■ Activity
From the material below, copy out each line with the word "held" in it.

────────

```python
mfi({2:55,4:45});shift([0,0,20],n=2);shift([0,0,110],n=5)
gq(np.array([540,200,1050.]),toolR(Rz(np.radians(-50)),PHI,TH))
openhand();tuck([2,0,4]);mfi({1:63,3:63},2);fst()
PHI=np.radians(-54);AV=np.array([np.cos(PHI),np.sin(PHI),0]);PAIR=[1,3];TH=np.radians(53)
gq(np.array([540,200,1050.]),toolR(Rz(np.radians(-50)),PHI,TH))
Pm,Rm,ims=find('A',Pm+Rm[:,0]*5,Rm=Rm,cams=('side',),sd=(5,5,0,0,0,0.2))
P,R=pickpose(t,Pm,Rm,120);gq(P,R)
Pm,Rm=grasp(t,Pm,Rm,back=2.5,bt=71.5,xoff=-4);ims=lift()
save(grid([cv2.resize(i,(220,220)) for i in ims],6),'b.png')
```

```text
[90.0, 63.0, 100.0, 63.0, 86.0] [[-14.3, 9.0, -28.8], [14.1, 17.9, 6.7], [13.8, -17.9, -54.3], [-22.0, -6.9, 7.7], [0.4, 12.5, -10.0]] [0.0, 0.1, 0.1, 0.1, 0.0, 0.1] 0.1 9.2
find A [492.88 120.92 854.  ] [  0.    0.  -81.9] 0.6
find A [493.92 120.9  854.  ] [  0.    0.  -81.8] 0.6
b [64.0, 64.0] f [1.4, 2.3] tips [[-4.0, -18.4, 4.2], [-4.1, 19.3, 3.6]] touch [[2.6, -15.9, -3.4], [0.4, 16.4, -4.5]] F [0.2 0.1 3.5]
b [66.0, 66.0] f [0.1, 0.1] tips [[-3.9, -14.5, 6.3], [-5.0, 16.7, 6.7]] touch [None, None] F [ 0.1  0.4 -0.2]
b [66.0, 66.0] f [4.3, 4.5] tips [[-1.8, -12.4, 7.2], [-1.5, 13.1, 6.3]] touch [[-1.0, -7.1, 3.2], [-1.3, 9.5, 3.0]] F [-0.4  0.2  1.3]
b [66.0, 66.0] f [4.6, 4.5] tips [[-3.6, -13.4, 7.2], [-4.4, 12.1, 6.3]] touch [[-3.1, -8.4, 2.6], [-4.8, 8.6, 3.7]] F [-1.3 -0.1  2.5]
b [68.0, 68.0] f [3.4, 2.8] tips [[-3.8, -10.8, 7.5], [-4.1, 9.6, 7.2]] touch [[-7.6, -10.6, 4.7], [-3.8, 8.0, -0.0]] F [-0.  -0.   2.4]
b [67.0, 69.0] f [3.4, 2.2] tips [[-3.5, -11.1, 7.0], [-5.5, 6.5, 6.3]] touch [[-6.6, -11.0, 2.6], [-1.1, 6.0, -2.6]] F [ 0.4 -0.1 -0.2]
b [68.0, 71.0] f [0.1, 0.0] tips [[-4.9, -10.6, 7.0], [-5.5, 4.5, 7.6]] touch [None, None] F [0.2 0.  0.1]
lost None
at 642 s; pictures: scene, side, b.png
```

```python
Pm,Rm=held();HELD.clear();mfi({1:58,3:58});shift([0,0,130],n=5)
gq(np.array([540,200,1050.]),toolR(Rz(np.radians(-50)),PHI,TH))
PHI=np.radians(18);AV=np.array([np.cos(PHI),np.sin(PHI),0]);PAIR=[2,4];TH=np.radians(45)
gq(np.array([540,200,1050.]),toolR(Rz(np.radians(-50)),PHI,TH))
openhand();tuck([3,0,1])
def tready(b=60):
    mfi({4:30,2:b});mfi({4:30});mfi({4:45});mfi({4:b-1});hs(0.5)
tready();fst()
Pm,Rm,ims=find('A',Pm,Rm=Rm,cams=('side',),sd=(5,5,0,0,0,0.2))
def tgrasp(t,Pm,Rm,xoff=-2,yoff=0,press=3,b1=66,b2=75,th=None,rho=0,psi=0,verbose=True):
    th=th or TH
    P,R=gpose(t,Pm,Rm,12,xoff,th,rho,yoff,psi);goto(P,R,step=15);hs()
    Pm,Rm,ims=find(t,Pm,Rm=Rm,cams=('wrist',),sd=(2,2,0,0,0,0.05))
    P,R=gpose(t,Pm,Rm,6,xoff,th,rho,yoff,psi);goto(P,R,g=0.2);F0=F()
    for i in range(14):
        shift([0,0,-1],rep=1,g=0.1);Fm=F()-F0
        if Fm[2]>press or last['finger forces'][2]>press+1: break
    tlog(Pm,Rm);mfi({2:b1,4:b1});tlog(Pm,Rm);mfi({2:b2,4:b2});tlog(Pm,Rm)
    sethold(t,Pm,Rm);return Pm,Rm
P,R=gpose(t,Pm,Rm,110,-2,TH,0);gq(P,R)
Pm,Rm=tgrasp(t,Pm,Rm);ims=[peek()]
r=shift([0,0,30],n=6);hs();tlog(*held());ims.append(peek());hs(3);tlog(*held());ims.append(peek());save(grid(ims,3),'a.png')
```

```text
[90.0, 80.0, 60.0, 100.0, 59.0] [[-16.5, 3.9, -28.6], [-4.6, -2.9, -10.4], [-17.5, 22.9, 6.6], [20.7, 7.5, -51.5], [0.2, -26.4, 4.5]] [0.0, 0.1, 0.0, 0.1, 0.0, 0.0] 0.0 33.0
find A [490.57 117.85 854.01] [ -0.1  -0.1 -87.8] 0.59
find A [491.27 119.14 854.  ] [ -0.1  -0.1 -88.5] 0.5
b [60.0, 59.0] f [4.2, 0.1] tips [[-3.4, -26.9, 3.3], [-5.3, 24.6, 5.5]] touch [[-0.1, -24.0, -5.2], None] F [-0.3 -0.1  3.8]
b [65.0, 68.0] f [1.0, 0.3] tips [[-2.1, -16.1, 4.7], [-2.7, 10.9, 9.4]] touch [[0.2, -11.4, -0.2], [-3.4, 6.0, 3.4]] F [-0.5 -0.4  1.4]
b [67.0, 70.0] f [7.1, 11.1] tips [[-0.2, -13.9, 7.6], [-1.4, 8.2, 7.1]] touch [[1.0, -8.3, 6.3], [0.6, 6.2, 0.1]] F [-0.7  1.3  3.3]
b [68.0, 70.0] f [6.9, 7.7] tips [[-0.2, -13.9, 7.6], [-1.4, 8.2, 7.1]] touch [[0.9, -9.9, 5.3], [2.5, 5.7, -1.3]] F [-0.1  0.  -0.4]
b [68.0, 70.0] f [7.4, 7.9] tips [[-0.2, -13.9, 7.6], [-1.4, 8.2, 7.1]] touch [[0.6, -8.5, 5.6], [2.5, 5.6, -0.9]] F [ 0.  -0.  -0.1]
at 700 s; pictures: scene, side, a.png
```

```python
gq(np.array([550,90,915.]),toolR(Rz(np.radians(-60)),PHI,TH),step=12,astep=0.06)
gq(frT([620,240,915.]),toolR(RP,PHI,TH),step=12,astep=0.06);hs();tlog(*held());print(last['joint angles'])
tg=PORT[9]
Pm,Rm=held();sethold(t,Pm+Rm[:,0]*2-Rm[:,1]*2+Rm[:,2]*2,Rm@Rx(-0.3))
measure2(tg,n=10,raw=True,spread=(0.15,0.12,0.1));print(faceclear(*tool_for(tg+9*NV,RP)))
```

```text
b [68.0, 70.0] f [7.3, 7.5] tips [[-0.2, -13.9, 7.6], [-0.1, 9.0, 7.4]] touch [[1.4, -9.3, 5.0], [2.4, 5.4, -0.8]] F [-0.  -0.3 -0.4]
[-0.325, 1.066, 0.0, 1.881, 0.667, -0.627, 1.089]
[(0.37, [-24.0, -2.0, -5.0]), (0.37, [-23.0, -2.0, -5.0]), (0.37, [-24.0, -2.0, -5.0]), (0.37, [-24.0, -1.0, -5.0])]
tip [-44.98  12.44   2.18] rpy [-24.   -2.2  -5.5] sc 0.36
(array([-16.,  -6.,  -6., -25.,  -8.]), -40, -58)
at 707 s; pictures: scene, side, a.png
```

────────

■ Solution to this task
Pm,Rm=held();HELD.clear();mfi({1:58,3:58});shift([0,0,130],n=5)
r=shift([0,0,30],n=6);hs();tlog(*held());ims.append(peek());hs(3);tlog(*held());ims.append(peek());save(grid(ims,3),'a.png')
gq(frT([620,240,915.]),toolR(RP,PHI,TH),step=12,astep=0.06);hs();tlog(*held());print(last['joint angles'])
Pm,Rm=held();sethold(t,Pm+Rm[:,0]*2-Rm[:,1]*2+Rm[:,2]*2,Rm@Rx(-0.3))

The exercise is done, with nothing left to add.